I’ve never seen a raindrop fall on a frog’s head but you have. You say the frog wiped away the water with his wrist and that’s good enough for me.
Ever since I first heard it fifteen years ago your poem on the death of your son has been flitting in and out of my mind. And now I see there are two versions, the first having been revised on the later death of your daughter, in 1819, of smallpox. And now I want you to know that I hope you’ve been reunited with your sons and your daughters and your wives and your father, and that I prefer the first version.
The sun has dropped behind the mountains and the tiny cars on the long winding road way over on the other side of the lake have their lights on. And a sense of amazement springs up, amazement that we live in a world where the sun continually rises and sets.
The Marasmius oreades (delicious when fried with bacon) have formed a fairy ring in the shape of a giant number 3 in the courtyard lawn, reminding me of the time I saw three motorcycles parked diagonally at the curb in front of 111 Brucedale Avenue.
In October you can look at the sides of the mountains and see the patterns made by the deciduous trees which have become bright yellow or orange among the coniferous which have remained dark green. Sometimes it seems like a territorial war up there but the conflict between the two types of trees is probably more in my mind than on the slopes.

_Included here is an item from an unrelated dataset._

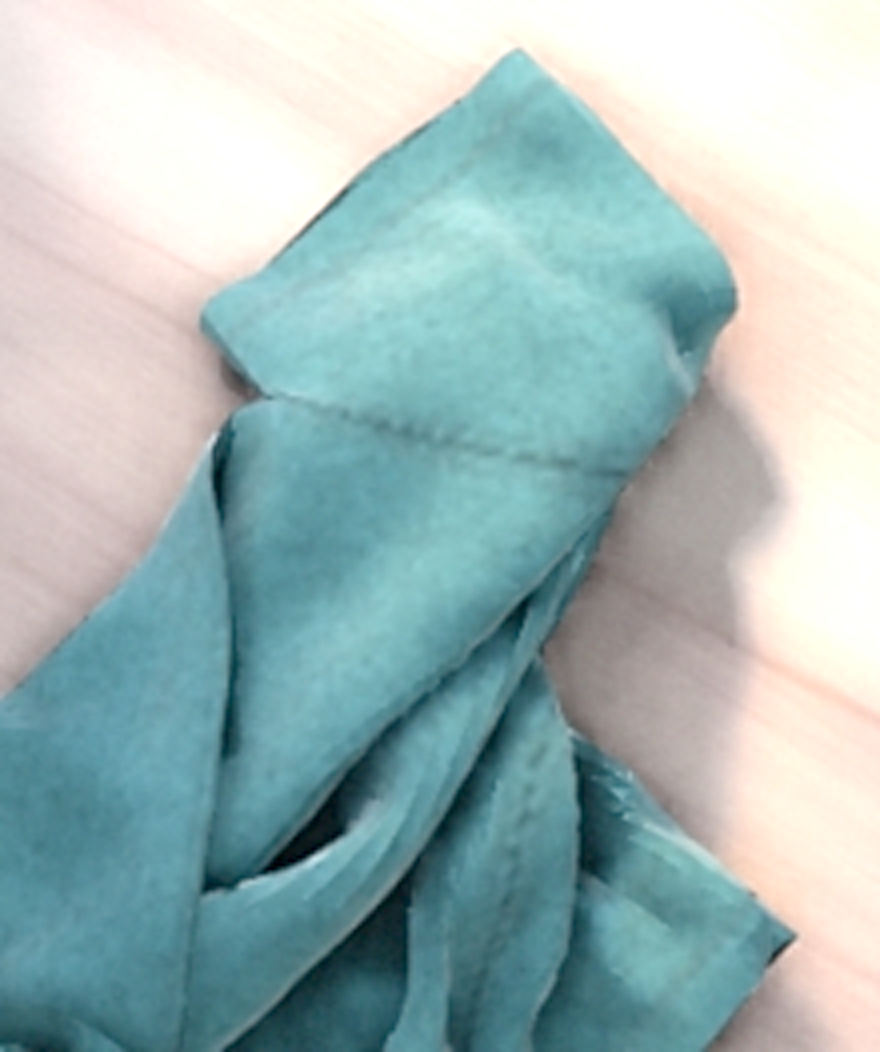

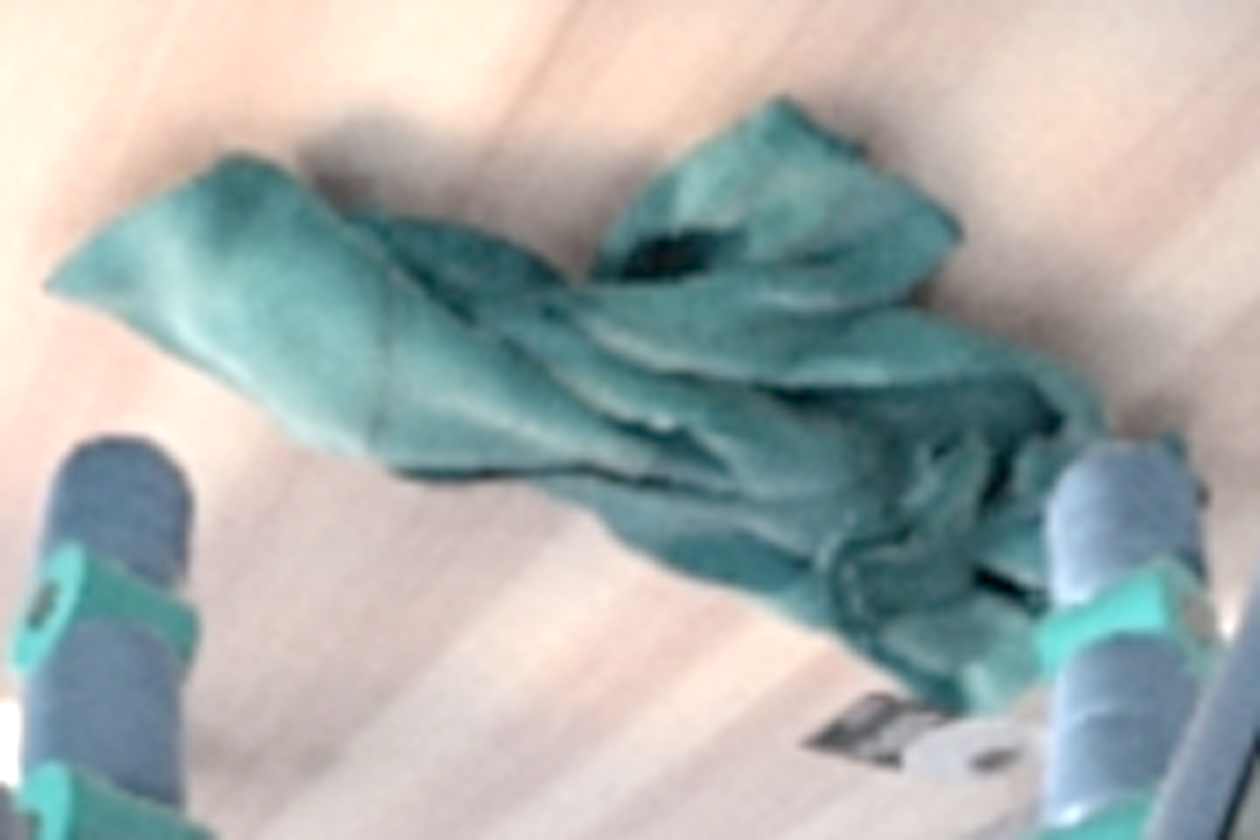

This morning the sky is blue but the tops of the mountains cling to thick giant puffs of pink and grey cloud. A small white cloud rises from the surface of the lake and tries to reach the big ones up above but by the time it gets halfway there it has almost completely disappeared.

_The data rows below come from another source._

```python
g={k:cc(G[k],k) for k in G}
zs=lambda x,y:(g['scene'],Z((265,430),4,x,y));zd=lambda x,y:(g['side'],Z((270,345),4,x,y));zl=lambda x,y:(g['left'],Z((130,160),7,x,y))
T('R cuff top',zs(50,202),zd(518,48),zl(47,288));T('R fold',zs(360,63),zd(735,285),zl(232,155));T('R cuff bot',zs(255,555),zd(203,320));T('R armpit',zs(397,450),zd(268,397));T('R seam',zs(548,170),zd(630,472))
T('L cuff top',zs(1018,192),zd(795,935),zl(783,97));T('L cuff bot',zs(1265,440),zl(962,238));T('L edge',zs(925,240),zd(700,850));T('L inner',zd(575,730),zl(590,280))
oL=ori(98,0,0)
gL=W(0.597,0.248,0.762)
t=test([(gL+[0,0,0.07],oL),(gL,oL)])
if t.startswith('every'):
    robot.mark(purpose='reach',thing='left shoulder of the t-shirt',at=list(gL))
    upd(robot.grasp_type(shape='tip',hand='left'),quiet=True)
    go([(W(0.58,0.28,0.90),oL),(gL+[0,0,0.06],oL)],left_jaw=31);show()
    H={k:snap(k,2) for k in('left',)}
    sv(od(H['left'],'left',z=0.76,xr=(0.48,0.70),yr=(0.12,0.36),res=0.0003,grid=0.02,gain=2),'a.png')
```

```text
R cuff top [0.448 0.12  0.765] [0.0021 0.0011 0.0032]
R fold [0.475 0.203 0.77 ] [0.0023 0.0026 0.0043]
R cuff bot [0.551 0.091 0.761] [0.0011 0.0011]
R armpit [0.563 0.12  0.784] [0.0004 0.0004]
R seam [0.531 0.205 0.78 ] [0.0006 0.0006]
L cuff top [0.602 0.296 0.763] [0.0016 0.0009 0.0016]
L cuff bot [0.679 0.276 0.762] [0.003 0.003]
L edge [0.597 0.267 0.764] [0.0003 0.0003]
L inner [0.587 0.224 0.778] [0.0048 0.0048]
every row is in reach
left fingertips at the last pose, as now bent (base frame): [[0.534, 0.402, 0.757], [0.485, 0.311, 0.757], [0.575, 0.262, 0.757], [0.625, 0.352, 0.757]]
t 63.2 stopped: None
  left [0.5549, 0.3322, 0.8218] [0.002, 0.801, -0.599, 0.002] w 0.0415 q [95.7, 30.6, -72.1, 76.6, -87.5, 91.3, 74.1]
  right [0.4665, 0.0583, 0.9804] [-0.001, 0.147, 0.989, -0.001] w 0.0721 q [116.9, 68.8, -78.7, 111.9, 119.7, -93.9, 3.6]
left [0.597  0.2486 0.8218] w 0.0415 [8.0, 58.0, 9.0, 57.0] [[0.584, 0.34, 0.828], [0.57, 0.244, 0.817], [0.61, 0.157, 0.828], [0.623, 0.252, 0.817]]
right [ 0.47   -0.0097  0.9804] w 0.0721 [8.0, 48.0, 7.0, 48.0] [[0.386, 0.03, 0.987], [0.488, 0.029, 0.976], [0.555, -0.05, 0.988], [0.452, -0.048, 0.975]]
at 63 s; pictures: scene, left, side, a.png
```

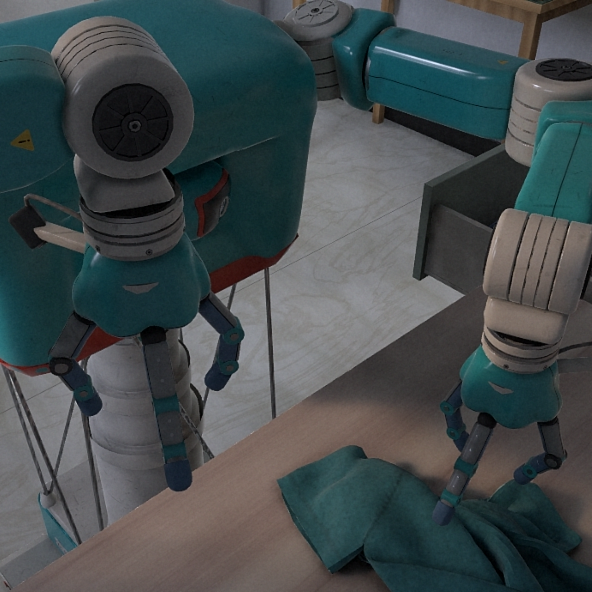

It’s pleasant to be so unhurried that you can see even the slowest-moving clouds moving. A part of me says I should be ashamed of myself but you know the more time you waste the more you get. It’s like money.
On a rainy windy October moring a grey Volkswagen sits at the side of the road. It’s covered with hundreds of small wet yellow leaves plastered on the trunk, on the hood, on the roof – in a strangely satisfying pattern. Was it the rain and the wind or was it a subtle and patient artist with a pot of glue? Of course it was the wind and the rain and of course it’s a hackneyed idea. But for a moment I wonder. As you would have.

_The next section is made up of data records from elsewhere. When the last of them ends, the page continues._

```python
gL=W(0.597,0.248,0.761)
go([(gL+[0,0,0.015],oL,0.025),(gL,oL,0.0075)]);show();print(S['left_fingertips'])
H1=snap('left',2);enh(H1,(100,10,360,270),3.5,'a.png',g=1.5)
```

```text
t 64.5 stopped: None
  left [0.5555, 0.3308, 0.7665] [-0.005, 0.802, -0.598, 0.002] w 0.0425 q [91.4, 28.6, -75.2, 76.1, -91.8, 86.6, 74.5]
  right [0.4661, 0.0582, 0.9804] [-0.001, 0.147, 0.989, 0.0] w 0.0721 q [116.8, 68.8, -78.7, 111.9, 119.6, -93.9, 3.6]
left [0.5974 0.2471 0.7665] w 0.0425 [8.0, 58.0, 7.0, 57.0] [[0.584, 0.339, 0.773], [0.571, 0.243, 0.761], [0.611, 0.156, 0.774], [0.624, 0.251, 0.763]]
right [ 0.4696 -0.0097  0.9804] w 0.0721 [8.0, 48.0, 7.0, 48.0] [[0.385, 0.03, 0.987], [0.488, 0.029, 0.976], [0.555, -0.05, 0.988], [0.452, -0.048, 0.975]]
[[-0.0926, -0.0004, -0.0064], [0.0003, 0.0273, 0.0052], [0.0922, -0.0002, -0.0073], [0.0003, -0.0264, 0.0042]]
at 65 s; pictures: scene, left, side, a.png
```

It’s pleasant to have a cup of tea and think of you, Issa, and to think of others in the twentieth century having a cup of tea and thinking of you, Issa.
Notes on the Poem
We will always miss David McFadden's wondering, curious, whimsical voice. We are grateful he left us so much, such as Why Are You So Sad?, the 2008 Griffin Poetry Prize shortlisted work from which we've selected "A Cup of Tea with Issa" for this week's Poem of the Week. We're pretty sure these are the words of Kobayashi Issa that McFadden's narrator is contemplating:Dew evaporates and all our world is dew… so dear, so fresh, so fleeting(See more reflections on Issa's poem here.) The poem's narrator uses his contemplations of Issa as a gentle springboard into all sorts of beautiful observations about the world around him. What he sees and how he sees it is simpatico with an equally beautiful observation poet and editor Stuart Ross made about McFadden as he paid tribute to him in 2018:"There's something about Dave that's just sort of the quiet, suburban fellow telling this story and then, yeah, somehow you find yourself being drawn into something that's magical or bewildering or surreal."The narrator in "A Cup of Tea with Issa" does indeed tiptoe along the edges of the magical, from the lights of the cars at dusk, to the mushrooms forming a fairy ring, to the "territorial war" of the colours of the trees in October to how in the world a car came to be covered in hundreds of brilliant little leaves ... All of what McFadden notes through his narrator is truly "so dear, so fresh, so fleeting", isn't it?